The Bill and Melinda Gates Foundation invested in the Literacy Design Collaborative (LDC)
as one strategy to support teachers’ and students’ transition to the Common Core State
Standards (CCSS) in English language arts. This report provides an early look at the
implementation of LDC in sixth-grade Advanced Reading classes in a large Florida district,
and the effectiveness of the intervention in this setting. The study found that teachers
understood LDC and implemented it with fidelity and that curriculum modules were well
crafted. Teachers also generally reported positive attitudes about the effectiveness of LDC
and its usefulness as a tool for teaching CCSS skills. Although implementation results were
highly positive, quasi-experimental analyses employing matched control group and
regression discontinuity designs found no evidence of an impact of LDC on student
performance on state reading or district writing assessments. Furthermore, students generally
performed at basic levels on assessments designed to align with the intervention, suggesting
the challenge of meeting CCSS expectations. Exploratory analyses suggest that LDC may
have been most effective for higher achieving students. However understandable, the findings
thus suggest that, in the absence of additional scaffolding and supports for low-achieving
students, LDC may be gap enhancing.


#845 – The Implementation and Effects of the Mathematics Design Collaborative (MDC): Early Findings From Kentucky Ninth-Grade Algebra 1 Courses
Joan L. Herman, Deborah La Torre Matrundola, Scott Epstein, Seth Leon, Yunyun Dai, Sarah Reber, and Kilchan Choi

Summary

With support from the Bill and Melinda Gates Foundation, researchers and experts in mathematics education developed the Mathematics Design Collaborative (MDC) as a strategy to support the transition to Common Core State Standards in math. MDC provides short formative assessment lessons known as Classroom Challenges for use in middle and high school math classrooms. UCLA CRESST’s study of ninth-grade Algebra 1 classrooms in Kentucky implementing MDC showed strong support from teachers for the intervention and a statistically significant positive impact on student scores on the PLAN Algebra assessment, as compared to similar students statewide in Kentucky.

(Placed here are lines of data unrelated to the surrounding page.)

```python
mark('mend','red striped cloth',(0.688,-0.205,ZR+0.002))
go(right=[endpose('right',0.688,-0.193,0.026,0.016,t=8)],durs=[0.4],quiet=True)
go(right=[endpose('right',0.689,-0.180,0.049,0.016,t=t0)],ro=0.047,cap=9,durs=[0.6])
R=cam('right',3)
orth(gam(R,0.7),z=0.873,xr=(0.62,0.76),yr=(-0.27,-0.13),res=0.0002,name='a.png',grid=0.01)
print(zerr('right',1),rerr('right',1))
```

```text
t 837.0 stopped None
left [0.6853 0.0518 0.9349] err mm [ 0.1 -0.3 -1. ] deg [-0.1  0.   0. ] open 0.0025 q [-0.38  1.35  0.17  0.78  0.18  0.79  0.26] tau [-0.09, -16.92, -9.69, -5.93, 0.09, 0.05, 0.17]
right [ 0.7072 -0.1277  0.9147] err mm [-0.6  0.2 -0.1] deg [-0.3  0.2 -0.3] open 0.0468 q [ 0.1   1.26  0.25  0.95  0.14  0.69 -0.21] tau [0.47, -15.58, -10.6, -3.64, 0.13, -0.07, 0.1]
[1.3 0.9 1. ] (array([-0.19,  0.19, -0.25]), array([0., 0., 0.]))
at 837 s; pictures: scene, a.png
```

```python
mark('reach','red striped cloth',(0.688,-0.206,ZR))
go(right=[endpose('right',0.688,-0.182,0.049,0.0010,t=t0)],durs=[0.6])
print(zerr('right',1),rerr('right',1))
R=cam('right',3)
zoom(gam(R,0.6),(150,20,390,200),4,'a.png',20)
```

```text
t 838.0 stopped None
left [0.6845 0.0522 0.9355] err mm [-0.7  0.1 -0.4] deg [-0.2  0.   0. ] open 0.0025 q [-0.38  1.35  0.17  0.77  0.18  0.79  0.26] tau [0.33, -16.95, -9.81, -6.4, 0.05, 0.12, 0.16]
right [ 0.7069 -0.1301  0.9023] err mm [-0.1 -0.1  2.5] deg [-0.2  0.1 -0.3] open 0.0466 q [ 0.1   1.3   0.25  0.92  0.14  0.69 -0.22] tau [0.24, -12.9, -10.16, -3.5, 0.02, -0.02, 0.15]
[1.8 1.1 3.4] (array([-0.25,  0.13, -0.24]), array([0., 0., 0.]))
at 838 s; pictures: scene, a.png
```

#844 – Semi-Parametric Item Response Functions in the Context of Guessing
Carl F. Falk, Li Cai

Summary

We present a logistic function of a monotonic polynomial with a lower asymptote, allowing additional flexibility beyond the three-parameter logistic model. We develop a maximum marginal likelihood based approach to estimate the item parameters. The new item response model is demonstrated on math assessment data from a state, and a computationally efficient strategy for choosing the order of the polynomial is demonstrated and tested.